They’re simple card constructions, with card doors and shuttered windows (for ease of painting, and because if war’s coming to town I think most people would close up their property!) Applying sand on the bases (and some patches of wall) and painting didn’t take all that long in the end, and I added a poplar tree to the church and the farmhouse.

Here they are from last year, in production and next to some older finished ones.


And here they are finished. I’ve now got about 15 so I’m good for 3-4 villages or small towns. There’s also a windmill (Irregular Miniatures, not my own work) and the watchtower I finished recently too. I think they’d work for the 1859 war in Italy too, if I ever decide to do some Austrians!



Some small scale scenery

While I’m taking some time off from bigger painting projects I’ve been enjoying the opportunity to dabble a bit here and there, and finish off some things I’ve been meaning to do for ages. Most recently this has involved painting (or in some cases just basing) some 6mm scenery items that I’ve had for a while but not gotten around to.

First up are some poplar trees I bought from Timecast a while back. I’ve used a few on the bases of buildings but I decided to use up the remaining ones by adding a few more strips of trees to the collection – useful for lining roads in sunny Medetia. I cut some strips of platicard and stuck strips of card on top to drill holes into for the wire trunks. As these come as twisted wire I decided to add a little plaster to them to hide the pattern when painted. The bases got a layer of plaster, with sand on top.

When finished they look OK – here they are with a new wheat field.

The field is made from some scourer material torn from a sponge, based on card and surrounded by some Timecast fences. The shack is just 4 bits of thin card which I hacked about to give a dilapidated look.

Next were some fields and hedges which I must have made about 10 years ago, but which got a black spray for an intended re-paint before being put away unfinished (common theme emerging!). They’re simple pan scourer hedges with the odd bit of extra lichen-type stuff, on plasticard strips or field bases. I have some already to add these to, and I think they give a decent effect, especially on a brown board like this one.


Finally in this batch there’s a small watchtower, scratchbuilt in card and based on a piece of slate from the garden. I had mostly completed the model a few months ago but put it away unpainted at some point. I decided it needed finishing off so now it’s done. All it needs is a couple of flags (one Medetian and one Fleurian) to fly from the top of the tower to denote who’s occupying it during games.The piece is about 60mm tall and is basically intended as table dressing to go on a hill and look pretty.


Everything together from this small batch of bits and pieces..

The Medetian-Fleurian borderlands are a pleasant and picturesque place, no wonder they fight each other so hard to possess them!
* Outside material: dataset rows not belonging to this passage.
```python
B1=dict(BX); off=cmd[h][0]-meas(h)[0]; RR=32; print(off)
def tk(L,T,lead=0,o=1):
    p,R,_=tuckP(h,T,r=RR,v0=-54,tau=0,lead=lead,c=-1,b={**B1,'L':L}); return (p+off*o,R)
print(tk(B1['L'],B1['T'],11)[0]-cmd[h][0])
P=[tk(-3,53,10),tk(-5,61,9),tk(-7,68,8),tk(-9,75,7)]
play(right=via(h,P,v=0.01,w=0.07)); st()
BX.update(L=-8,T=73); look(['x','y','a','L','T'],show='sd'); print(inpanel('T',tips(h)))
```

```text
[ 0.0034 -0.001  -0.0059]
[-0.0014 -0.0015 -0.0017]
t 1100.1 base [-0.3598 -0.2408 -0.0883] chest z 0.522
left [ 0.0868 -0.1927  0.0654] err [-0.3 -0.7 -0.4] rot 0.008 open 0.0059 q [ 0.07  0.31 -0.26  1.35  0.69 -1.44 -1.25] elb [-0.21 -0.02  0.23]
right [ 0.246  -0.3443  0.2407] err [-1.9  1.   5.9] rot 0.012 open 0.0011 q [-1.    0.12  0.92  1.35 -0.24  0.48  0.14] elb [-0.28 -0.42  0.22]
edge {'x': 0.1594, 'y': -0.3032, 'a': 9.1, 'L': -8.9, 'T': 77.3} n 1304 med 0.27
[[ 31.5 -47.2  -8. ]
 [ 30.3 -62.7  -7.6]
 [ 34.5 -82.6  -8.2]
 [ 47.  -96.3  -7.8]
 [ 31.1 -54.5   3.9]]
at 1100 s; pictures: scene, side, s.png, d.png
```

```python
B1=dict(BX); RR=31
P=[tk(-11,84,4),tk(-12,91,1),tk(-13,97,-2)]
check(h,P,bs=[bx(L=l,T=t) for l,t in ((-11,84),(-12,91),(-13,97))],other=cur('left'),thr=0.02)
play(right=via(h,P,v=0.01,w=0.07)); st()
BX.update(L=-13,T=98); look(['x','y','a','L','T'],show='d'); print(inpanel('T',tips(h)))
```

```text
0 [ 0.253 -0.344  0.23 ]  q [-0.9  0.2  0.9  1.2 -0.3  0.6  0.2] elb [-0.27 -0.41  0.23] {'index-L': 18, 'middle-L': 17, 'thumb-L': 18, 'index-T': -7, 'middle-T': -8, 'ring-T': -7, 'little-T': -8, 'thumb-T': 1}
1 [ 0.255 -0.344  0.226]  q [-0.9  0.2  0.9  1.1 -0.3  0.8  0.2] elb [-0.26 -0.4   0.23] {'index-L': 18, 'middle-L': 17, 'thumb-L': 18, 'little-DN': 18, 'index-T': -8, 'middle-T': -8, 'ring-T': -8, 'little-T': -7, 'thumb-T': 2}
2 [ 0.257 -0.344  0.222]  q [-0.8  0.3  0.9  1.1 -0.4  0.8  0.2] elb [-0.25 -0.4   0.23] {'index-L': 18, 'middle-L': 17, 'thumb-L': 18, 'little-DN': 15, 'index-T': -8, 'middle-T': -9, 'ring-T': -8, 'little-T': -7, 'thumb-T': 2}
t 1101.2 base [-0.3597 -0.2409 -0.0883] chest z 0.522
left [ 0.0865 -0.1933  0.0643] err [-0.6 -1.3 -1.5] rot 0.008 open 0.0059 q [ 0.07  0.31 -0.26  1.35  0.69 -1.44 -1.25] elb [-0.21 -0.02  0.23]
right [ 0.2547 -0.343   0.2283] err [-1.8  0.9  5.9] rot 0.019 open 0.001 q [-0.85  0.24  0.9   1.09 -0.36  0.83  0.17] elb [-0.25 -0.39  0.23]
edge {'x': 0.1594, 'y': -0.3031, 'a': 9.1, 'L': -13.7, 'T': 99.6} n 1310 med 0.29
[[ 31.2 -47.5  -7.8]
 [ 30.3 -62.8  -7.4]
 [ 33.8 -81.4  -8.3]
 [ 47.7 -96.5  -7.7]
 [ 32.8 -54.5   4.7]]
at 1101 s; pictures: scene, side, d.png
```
I have more items to get through, and am enjoying completing these little unfinished projects. When I checked back through some records of old orders to traders I found a few shocks. The Timecast stuff here was ordered in July.. wait for it… 2002! Twelve years to get round to using and painting it. I have 6mm figures to paint that I bought before that, and I’m sure I really ‘needed’ them at the time! So my new mission is to get through as much old stuff as possible, while I’m in the mood to potter. It’s not the wasted money, it’s the principle. Also, unpainted items and random modelling materials take up at least as much storage space as the finished product, so I might as well get the maximum benefit from them. After that I may decide to depress myself with a review of the lead mountain, and the age of some of it..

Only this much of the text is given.